Он виновато пожал плечами и признался:
— Я ведь, откровенно говоря, всякую надежду потерял. А он человек пробивной, со связями… Он уже мне потом жаловался: надо бы, говорит, нам с тобой раньше скооперироваться, когда я в директорах ходил, — были бы сейчас оба лауреатами…
Егоров покачал головой и засмеялся беззлобно, да же с сочувствием. Он был странный человек — неряшливый поселковый Христос с медицинским образованием.
Заговорили о моем фельетоне. Он и меня пожалел:
— Вы–то при чем? Вы — человек на службе. На вас ведь небось тоже нажимали, заставляли…
Я ответил невесело:
— Кто меня заставит?
Он посмотрел недоверчиво:
— Могли бы, выходит, и не писать?
— Мог и не писать.
Он помолчал сочувственно и нашел все–таки способ приуменьшить мою вину:
— Хотя, конечно: вам дали материал, а вы что ж — вы ж не специалист. Да тут и специалист не всякий разберется…
Я стал спрашивать его о деле, и он отвечал, стараясь покороче, словно боясь затруднить меня долгим разговором. Смотрел он на меня так, как, наверное, раньше смотрел на Хворостуна — доброжелательно, без тени обиды, желая мне успеха и не веря в этот успех. И странно, очень странно было, что препарат Егорова — это его препарат.
Я спросил:
— Когда думаете в больницу перейти?
Он замялся:
— Да я, знаете, решил отказаться.
Я удивился:
— Почему?
— Да поздно вроде — через три года пятьдесят.
— Это же не возраст.
Егоров виновато вздохнул:
— Возраст–то, может, и не возраст… Как бы это вам сказать… Инерция вышла.

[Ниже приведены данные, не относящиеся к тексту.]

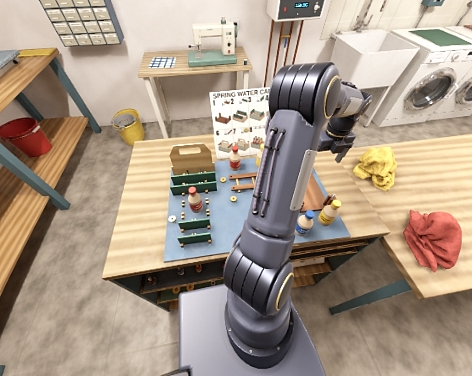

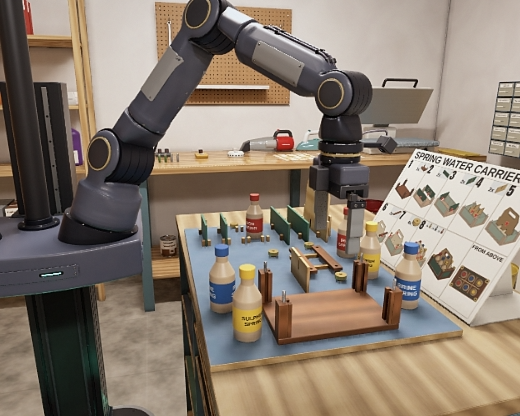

Он снова вздохнул и губами показал, что, мол, ничего не поделаешь. Вздыхал он не слишком горестно — скорей так, для порядка.

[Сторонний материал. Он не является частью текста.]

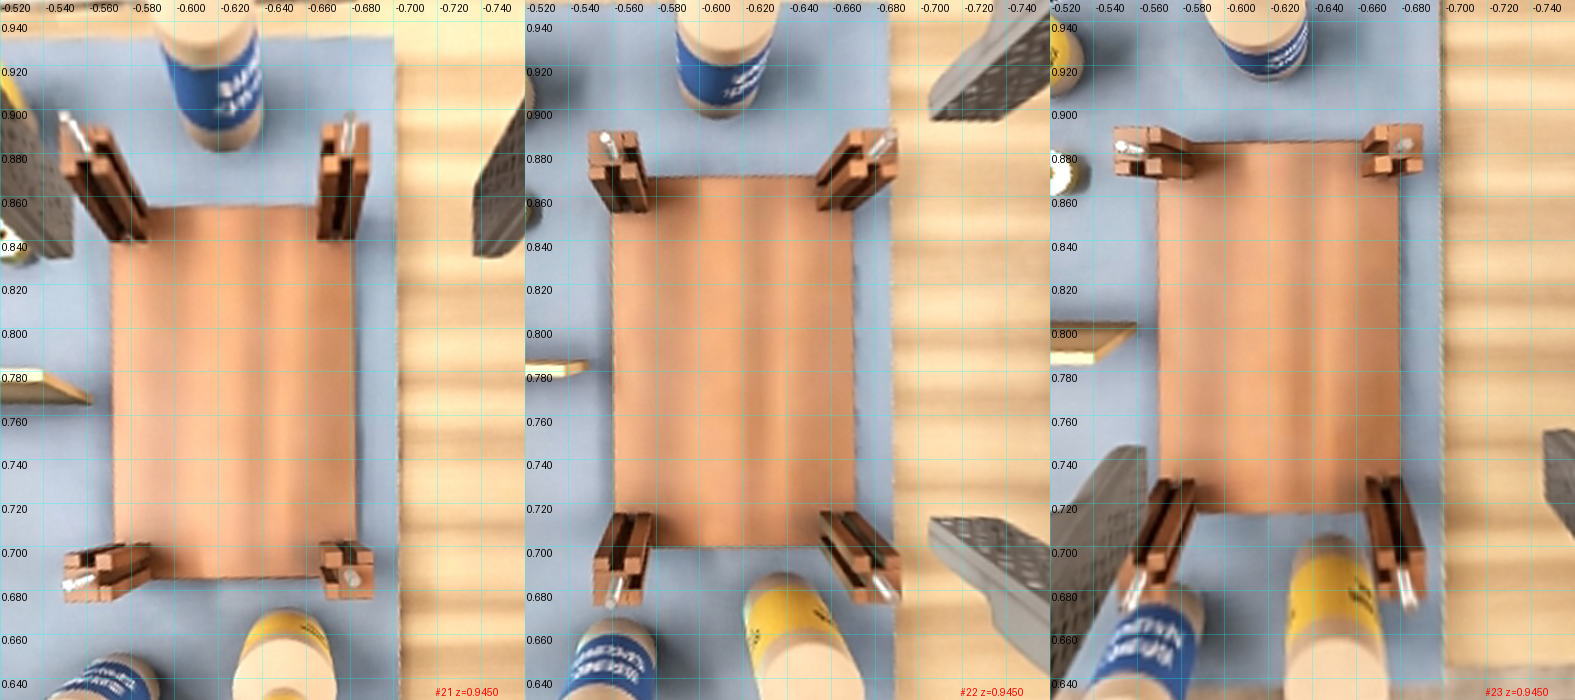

— Я ведь в науке не талант, — сказал он, — я насчет своей цены не заблуждаюсь. Тогда инерция была — три ночи подряд мог работать. Ну, один раз повезло. Антибиотики с химиотерапией многократно комбинировали, у кого–то должно было получиться. Ну, мне и повезло.

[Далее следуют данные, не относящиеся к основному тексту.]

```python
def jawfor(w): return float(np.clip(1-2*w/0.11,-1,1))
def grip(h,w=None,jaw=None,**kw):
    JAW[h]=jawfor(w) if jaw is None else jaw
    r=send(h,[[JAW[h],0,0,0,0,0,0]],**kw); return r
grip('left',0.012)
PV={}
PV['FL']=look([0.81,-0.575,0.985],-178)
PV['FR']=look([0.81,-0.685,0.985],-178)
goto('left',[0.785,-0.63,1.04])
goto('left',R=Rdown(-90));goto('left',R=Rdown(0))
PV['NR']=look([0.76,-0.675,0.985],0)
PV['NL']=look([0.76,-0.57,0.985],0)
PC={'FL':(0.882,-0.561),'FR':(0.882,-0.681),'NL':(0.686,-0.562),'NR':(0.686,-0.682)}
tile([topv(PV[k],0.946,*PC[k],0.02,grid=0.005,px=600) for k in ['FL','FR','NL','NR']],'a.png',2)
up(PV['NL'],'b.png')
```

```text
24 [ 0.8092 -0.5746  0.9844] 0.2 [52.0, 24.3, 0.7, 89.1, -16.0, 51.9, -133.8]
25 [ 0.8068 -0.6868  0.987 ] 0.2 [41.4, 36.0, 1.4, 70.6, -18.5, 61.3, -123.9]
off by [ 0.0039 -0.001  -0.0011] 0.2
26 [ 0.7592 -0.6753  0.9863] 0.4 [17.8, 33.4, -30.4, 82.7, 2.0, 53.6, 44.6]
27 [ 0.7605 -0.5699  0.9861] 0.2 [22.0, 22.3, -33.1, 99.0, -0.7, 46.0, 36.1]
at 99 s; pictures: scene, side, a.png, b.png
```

— Может, опять повезет, — сказал я.
Я тоже не заблуждался насчет его научной ценности. Но я знал, что честный, старательный и не честолюбивый человек нигде не бывает лишним.
Он с сомнением шевельнул плечами:
— Я ведь, откровенно говоря, даже от свежего халата отвык…
Я не стал с ним спорить — на взрослых обычно действуют лишь собственные уговоры. Через неделю или через две он сам скажет себе все, что сказал бы я. А не скажет сам — скажет мудрый Сашкин шеф. Так что Егоров еще поработает в больнице. Он там будет на месте: больные любят добрых мужиковатых докторов.
А инерция — инерцию он еще наберет: люди поднимаются куда быстрей, чем думают сами…
В Москве, прямо с вокзала, я поехал в Измайлово. Сашка был у себя, и шеф тоже. Мы зашли к нему вдвоем, и он сразу же заговорил о деле, быстро, конкретно и без всяких эмоций. То ли у него не было времени на неприязнь к поверхностному журналисту, то ли я был для него слишком уж малой величиной.
Ему хватило десяти фраз, чтобы рассказать о результатах эксперимента, причем говорил он, будто диктовал, — внятно и не оставляя пауз для вопросов.
— Вы были введены в заблуждение, — сказал он. — Но теперь это необходимо исправить.